Gemma Tramullas
Periodista
Quedamos frente al nuevo Café de la Pedrera. «Me reconocerá enseguida -dice-. Voy a ser el único pingüino a esa altura del paseo de Gràcia». Efectivamente, el día de la cita este asesor financiero de la consultora BDO es el único asiático con traje oscuro y corbata a la vista.
Información publicada en la página 44 de la sección de Contraportada de la edición impresa del día 04 de agosto de 2012 VER ARCHIVO (.PDF)
-¿A qué se dedica exactamente?
-Asesoro a mi cliente -una pyme, un grupo multinacional o una entidad financiera acreedora- en el proceso de una reestructuración financiera a través de la preparación de informes económico-financieros basados en una revisión independiente del negocio afectado.
-¡Qué miedo dan los hombres de traje oscuro!
-Llevar traje y corbata está mal visto desde hace tiempo. Antes estaba en el sector de compraventa de compañías y algún vendedor nos había pedido muy discretamente a los consultores que fuéramos sin corbata.
-Se mueve entre banqueros, consejeros delegados, altos ejecutivos y jefazos varios. Fuera de ese ambiente, ¿entiende que les miren mal?
-Esta tarde tengo que ir a Sant Boi de Llobregat y sé que la gente me mirará diciendo: «¿Y este qué quiere? Seguro que es un auditor que viene a imponer medidas». Me preocupa lo que veo. No entiendo cómo en Barcelona se mantiene este nivel de vida con lo poco que cobra la mayoría de la gente. Y no hablo de los ejecutivos, porque aquí ganan igual o más que en París. El contraste entre categorías sociales es brutal.
-Cuando llegó a Barcelona hace ocho años, ¿qué le chocó más?
-La cultura de los jóvenes, que vivían en casa de los papis hasta los 30 años pero tenían coche, y no uno de segunda mano, ¡uno nuevo! Respeto mucho esta cultura, pero al español le gusta mostrar riqueza, la tenga o no, y en este sentido creo que Rajoy tiene razón: mucha gente ha vivido por encima de sus posiblidades.

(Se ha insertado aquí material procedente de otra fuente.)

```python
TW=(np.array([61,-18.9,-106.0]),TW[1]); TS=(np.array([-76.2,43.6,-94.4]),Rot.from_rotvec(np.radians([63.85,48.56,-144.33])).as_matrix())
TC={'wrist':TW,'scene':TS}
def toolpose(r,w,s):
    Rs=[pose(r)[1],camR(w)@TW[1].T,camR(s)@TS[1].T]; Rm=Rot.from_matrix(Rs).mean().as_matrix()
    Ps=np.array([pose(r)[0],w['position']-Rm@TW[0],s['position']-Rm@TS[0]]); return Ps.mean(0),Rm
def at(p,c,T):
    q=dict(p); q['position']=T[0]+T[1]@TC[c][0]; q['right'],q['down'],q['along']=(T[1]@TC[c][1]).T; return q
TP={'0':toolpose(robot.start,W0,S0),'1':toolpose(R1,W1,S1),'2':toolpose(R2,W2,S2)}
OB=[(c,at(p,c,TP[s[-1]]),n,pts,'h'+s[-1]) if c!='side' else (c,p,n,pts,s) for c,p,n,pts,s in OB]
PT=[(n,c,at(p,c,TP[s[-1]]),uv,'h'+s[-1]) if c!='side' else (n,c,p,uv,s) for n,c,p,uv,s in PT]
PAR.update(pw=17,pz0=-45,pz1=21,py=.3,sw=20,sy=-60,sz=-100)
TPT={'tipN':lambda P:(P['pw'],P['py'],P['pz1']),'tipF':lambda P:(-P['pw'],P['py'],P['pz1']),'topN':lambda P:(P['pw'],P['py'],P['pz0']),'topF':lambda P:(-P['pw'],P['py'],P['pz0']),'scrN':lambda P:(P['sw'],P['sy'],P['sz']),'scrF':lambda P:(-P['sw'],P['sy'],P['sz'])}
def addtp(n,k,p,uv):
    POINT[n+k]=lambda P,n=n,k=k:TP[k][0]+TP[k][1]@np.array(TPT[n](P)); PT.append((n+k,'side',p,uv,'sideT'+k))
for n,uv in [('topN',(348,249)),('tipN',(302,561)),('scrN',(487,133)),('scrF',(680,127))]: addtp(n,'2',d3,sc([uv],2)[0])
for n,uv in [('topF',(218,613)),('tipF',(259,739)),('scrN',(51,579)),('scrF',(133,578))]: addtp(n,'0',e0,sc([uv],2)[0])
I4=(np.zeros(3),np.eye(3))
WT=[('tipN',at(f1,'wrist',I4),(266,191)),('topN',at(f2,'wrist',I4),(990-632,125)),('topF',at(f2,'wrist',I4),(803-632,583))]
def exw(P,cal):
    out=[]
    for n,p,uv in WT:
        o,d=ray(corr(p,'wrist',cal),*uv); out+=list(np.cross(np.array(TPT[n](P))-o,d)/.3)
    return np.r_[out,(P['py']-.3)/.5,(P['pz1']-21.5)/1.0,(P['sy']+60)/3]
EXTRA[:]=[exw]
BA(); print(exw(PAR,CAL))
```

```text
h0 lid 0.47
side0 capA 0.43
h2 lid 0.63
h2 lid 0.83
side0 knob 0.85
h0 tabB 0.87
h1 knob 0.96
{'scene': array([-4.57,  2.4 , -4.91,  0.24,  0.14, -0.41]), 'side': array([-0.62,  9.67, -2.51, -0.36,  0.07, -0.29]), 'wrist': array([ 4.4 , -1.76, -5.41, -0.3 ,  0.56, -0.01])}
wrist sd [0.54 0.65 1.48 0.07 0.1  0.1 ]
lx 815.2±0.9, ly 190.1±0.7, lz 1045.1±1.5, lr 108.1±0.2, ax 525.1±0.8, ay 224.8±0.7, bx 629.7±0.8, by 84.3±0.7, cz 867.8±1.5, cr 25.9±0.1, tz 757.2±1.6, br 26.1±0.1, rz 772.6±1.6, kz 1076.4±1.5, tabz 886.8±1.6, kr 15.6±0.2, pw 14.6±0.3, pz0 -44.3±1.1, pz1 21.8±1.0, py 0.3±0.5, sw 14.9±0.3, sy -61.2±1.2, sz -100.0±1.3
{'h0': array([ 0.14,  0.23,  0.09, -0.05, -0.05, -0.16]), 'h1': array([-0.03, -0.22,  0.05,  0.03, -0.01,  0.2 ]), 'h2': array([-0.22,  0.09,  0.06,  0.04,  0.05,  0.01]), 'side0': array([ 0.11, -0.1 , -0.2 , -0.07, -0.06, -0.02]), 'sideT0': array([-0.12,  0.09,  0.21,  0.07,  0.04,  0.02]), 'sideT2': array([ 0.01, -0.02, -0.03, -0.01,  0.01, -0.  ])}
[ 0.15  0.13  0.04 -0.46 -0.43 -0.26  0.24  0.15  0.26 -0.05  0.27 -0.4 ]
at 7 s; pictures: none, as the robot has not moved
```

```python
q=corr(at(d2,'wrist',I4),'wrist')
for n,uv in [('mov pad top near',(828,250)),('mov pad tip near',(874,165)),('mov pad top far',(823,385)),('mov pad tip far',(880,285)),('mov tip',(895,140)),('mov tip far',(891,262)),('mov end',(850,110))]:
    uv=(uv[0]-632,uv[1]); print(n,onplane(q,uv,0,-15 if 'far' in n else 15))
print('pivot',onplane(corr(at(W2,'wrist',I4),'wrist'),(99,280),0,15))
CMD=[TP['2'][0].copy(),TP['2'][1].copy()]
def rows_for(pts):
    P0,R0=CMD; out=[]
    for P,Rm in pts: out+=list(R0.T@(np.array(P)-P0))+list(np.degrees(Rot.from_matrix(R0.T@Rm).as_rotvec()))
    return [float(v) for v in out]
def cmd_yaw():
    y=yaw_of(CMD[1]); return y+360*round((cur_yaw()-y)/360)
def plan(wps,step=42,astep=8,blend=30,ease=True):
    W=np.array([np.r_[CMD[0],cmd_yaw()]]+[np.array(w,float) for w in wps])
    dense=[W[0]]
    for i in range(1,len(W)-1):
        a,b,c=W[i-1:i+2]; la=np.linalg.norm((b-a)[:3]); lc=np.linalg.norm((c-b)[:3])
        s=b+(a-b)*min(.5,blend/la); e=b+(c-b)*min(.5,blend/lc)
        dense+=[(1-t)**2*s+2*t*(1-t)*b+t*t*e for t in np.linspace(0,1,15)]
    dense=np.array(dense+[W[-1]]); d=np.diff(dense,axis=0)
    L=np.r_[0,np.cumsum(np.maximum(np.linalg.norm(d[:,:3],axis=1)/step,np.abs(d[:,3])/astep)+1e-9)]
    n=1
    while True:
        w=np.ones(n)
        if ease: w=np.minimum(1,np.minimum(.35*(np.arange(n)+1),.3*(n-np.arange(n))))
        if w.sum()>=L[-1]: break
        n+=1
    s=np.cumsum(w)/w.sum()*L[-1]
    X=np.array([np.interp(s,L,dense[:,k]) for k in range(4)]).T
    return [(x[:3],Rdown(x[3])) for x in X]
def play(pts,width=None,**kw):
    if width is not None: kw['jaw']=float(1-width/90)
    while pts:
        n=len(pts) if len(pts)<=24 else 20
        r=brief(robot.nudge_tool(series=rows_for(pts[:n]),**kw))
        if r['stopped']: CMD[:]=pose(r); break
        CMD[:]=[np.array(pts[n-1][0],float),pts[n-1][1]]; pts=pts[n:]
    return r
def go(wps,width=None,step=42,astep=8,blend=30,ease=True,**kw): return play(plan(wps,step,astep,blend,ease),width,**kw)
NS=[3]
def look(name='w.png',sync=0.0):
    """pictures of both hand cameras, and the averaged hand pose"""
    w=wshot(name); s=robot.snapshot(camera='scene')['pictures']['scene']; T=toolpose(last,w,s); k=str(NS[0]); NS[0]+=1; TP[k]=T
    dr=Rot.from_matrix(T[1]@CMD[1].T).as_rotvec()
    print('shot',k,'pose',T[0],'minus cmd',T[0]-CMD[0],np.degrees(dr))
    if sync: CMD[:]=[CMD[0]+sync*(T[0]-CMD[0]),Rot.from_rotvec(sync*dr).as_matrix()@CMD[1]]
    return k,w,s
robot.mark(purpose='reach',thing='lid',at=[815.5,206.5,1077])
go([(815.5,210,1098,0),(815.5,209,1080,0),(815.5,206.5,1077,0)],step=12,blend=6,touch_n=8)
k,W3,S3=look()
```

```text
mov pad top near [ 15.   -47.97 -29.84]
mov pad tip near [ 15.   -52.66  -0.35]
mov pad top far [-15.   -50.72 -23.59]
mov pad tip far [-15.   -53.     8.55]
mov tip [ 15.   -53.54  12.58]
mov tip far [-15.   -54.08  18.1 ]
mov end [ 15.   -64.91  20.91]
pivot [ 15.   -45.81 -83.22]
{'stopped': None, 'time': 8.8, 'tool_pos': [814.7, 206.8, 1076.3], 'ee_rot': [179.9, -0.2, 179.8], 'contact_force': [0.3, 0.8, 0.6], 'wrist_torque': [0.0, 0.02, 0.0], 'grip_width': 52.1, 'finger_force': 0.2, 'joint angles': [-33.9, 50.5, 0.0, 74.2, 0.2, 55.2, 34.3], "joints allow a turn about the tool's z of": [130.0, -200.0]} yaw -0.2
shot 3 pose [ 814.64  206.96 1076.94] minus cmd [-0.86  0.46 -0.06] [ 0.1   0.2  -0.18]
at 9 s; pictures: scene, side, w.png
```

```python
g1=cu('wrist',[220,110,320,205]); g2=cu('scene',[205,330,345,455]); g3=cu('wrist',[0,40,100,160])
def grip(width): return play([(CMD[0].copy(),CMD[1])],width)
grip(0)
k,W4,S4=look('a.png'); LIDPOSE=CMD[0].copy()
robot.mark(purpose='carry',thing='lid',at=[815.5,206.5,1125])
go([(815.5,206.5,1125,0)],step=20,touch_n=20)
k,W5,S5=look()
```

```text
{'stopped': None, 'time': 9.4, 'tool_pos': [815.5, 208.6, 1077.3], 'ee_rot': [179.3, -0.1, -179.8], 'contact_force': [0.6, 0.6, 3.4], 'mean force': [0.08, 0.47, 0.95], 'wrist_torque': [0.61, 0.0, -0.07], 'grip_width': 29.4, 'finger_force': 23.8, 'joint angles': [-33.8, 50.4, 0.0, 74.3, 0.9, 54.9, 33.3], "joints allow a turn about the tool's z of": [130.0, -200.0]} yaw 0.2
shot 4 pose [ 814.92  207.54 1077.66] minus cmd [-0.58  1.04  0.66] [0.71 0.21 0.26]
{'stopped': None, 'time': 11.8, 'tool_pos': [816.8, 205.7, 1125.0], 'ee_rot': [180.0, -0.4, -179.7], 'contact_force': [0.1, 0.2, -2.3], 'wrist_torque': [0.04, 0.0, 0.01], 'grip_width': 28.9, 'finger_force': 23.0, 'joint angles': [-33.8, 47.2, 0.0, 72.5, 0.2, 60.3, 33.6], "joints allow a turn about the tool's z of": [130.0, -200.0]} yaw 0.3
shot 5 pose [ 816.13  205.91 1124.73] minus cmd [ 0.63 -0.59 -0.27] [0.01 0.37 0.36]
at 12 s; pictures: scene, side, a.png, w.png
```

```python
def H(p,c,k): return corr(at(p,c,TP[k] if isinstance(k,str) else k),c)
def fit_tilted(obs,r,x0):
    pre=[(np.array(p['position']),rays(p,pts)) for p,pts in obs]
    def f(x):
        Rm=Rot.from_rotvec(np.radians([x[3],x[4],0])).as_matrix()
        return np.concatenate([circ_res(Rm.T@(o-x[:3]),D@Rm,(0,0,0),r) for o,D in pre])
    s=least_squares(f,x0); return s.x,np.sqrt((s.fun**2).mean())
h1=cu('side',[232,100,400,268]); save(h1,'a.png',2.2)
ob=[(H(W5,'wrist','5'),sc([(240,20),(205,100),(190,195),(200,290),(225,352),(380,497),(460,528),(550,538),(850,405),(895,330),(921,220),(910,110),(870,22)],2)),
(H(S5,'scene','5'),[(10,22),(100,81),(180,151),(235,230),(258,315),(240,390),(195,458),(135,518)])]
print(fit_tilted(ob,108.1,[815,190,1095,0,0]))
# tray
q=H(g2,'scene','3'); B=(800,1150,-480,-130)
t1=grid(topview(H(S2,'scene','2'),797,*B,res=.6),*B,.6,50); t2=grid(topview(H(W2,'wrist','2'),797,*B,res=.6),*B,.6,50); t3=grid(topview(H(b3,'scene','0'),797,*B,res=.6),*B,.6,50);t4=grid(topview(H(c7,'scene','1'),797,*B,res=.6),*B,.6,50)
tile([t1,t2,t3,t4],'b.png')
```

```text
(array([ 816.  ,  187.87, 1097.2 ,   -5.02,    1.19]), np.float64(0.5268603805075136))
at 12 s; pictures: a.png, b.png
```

-Es lo que promovían los políticos y facilitaban los bancos.
-Lo comentamos a menudo entre nosotros: «¿De quién es la culpa?» Es cierto que esto era posible porque el banco te dejaba el dinero, pero también es una cuestión cultural. Mire el parque automovilístico español...
-Barcelona está llena de cochazos.
-En cambio, en Toulouse o Burdeos hay muy pocos coches nuevos en la calle. ¿Cómo es posible si el sueldo mínimo de un español es menos de la mitad que el de un francés?
-En Francia conducen Renault 5 que aquí tiraríamos al desguace.
-Allí el día a día es más humilde y conservador. Aquí da vergüenza llevar un viejo R5, la gente se reiría.
-¿Qué coche tiene usted?
-El año pasado me compré un coche alemán de segunda mano. ¡Fue una buena oportunidad!
-Sus padres son vietnamitas, nació y se educó en Francia, estudió en Estados Unidos y Japón y hace ocho años que vive en Barcelona. ¿De dónde es usted?
-Si voy a París me hablan en inglés porque me toman por turista; en Vietnam me ponen en la fila de los extranjeros, aunque tenga pinta de vietnamita, hable vietnamita y haya ido a la pagoda todos los fines de semana de mi vida; aquí no soy ni catalán ni español y puedo ser vietnamita o francés, según convenga. No me siento de ninguna parte. Mi padre me decía que, en una entrevista de trabajo, siempre le darían preferencia a una persona local y que yo siempre tendría que demostrar un plus.
-¿Y cuál es su plus?
-Según mi entorno, es saber escuchar; o mejor, entender lo que piensa la gente. En los negocios, es mejor callar que hablar demasiado.
-Los negocios no tienen fronteras. ¿Ser guiri ayuda?
-Es una ventaja, porque no hay muchos Tran por aquí. A veces mi origen sirve para romper el hielo. Detrás de cada jefazo hay un ser humano y sienten mucha curiosidad: «Mira, un chino financiero», dice la gente cuando me ve.
-¿Un chino financiero?
SEnDLlevo ocho años en Catalunya y nunca he visto a otro asiático financiero. ¿Curioso, no? En París o en Nueva York hay un mogollón, pero aquí la gente ve un asiático y automáticamente piensa que es un chino que tiene un restaurante o un bazar.
-¿Cómo lleva el catalán?
-Estoy casado con una catalana y tenemos dos hijos. Lo entiendo y lo puedo hablar, pero no me esfuerzo porque no es fundamental para trabajar. Le tengo un respeto tremendo, pero, antes de aprender catalán a fondo, mejor estudio japonés.